By Paul Gipe
The California Energy Commission now believes that wind energy is one of the least cost sources of new electricity generation. Other analysts agree. Wind energy is now becoming an important option for utilities throughout North America, Europe, India and elsewhere
Once ridiculed as a tax scam, wind energy has come of age as a commercial generating technology. In 1994 wind turbines worldwide produced 6.7 TWh (billion kWh) of wind-generated electricity. About half of that was produced in California's large wind power plants, most of the remainder from individual wind turbines and small clusters of machines in northern Europe. By the end of this year wind turbines will have cumulatively generated some 40 TWh in applications connected with the world's major electric utilities.
Though most well known in North America for the thousands of wind turbines lining three windswept mountain passes in California, wind energy is growing fastest in Europe. By the end of 1995 northern Europe will have surpassed California in total installed wind generating capacity and in the annual production of wind-generated electricity. Germany alone added as much new wind generating capacity last year as wind farm developers installed during the peak of the California "wind rush" during the mid-1980's. The wind industry's annual revenues exceeded $1 billion last year. More than half of that came from actual sales of wind-generated electricity.

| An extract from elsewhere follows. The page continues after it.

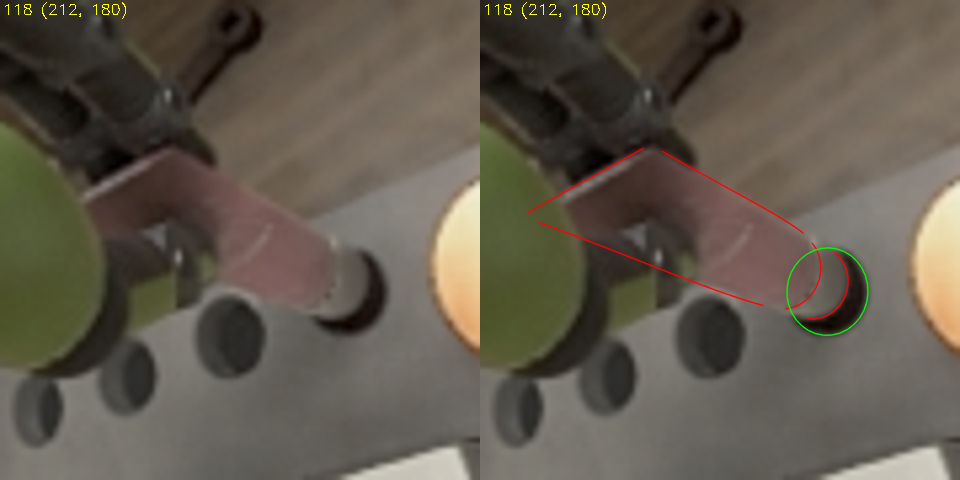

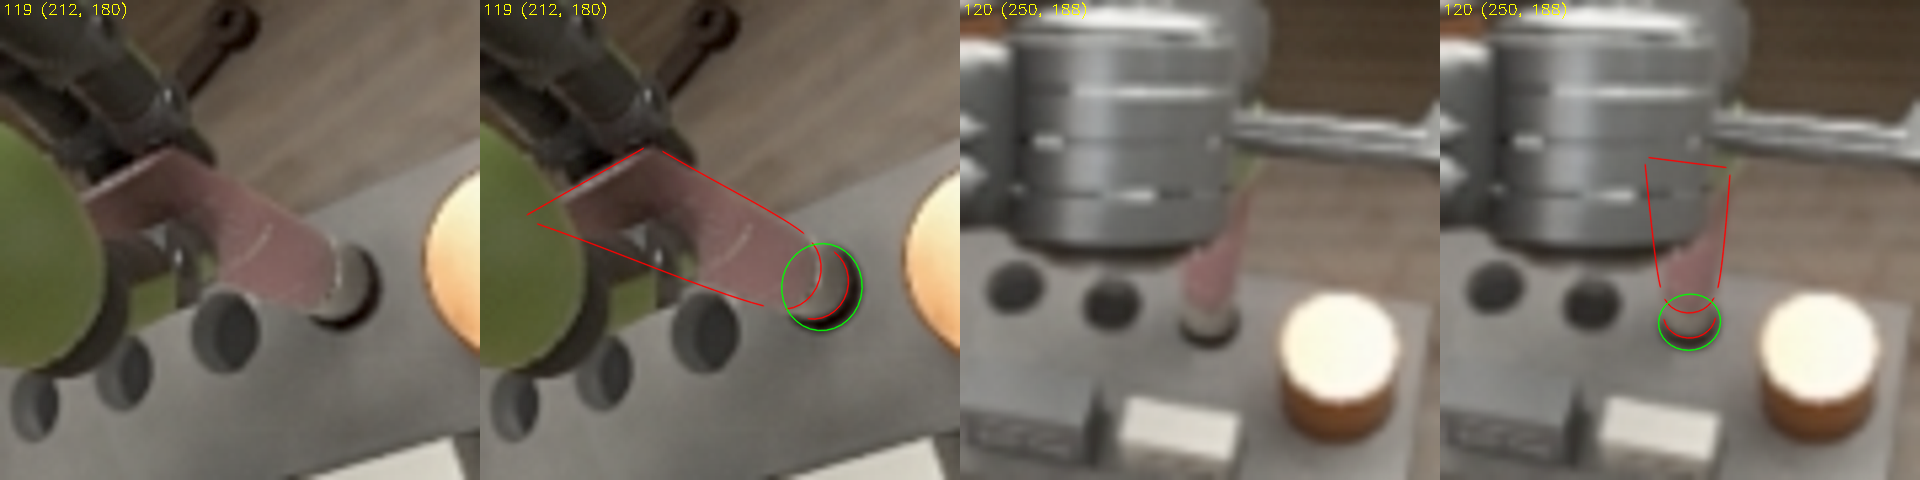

Steady, progressive development of the technology has occurred in the past decade. Wind turbines are now ten times the size of those installed in the early 1980's. These machines, many with rotors 40 meters (131 feet) in diameter generate electricity far more cost effectively and reliably than their predecessors. It costs no more to operate and maintain today's 500 kW wind turbines than it did yesterday's 50 kW machines. This spreads running costs over proportionally more kilowatt-hours, lowering the overall cost of electricity.